Showing posts with label phys ed. Show all posts
Showing posts with label phys ed. Show all posts

Miss Manzetti and the Swamp Thing


Miss Manzetti had been wearing the neckbrace as long as we knew her.

She was our high school gym teacher, and rumor 'round the locker room was, she sported that thing because she was the plaintiff in a big personal injury lawsuit.

We were 15 or 16, at the time-- just old enough to be jaded, and just young enough not to be deterred by a complete and utter lack of facts. So the story went that the injury itself had healed a long time ago-- but Miss Manzetti just never knew when the defense investigators would be checking her out.

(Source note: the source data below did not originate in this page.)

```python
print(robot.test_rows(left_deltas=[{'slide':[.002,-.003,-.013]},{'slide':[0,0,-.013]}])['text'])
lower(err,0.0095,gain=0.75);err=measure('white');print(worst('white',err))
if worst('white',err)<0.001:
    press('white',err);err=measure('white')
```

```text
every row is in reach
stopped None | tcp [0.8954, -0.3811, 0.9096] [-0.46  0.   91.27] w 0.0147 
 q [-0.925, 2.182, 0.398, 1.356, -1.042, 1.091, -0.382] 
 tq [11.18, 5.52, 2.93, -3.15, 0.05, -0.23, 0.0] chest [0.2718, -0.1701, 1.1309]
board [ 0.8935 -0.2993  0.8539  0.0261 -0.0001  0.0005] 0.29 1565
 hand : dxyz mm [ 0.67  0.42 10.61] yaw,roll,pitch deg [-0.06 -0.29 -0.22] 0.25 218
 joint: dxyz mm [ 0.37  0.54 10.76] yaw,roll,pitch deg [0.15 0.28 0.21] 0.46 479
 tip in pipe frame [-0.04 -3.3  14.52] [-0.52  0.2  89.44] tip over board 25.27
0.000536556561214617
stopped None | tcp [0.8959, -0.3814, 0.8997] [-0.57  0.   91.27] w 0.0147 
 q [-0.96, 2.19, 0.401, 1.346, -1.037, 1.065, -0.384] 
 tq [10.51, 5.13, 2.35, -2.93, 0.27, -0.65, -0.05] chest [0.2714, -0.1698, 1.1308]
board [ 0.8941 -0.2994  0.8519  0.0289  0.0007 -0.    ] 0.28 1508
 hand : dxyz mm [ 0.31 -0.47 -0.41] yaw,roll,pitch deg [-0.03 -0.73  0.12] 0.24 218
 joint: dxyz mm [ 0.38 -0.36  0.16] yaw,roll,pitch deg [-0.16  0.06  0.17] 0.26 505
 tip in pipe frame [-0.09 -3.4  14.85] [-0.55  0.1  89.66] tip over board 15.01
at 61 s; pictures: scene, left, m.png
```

The neckbrace, we suspected, was for show.

This, of course, meant that we kids spent a lot of time in gym class:

  1. Looking for mysterious people who might be private detectives lurking around the sports areas and...
  2. Trying to get Miss Manzetti to turn her head. Making loud noises, startling movements, things like that.

By junior year, though, we were not quite as rigorous in those two particular points as we had been.

Probably because Miss Manzetti seemed to have nerves of steel. And also there were other things to focus on in gym class. Like actually getting to choose our own activities.

Yes, gone were the days of mandatory group fun like square-dancing, gymnastics and the Jane Fonda workout. So with freedom of choice came a newfound love of exercise. Double-dutch, basketball, floor hockey and volleyball entertained us in the winter. And then, as the spring buds popped and the Canada Geese returned to poop on the marching band field-- there was football, and tennis, archery and the eternal favorite, canoeing around on the swampy pond out behind the tennis courts.

And so, I joined with a rag-tag team (because what story is fun if the team is neither rag, nor tag?) of classmates, all of us unusually low in the gym class pecking order. The little group consisted of myself, my friends Raoul and Josette, Jan McNeely of my old Gin Rummy days, and three kids I knew from my lunchtable.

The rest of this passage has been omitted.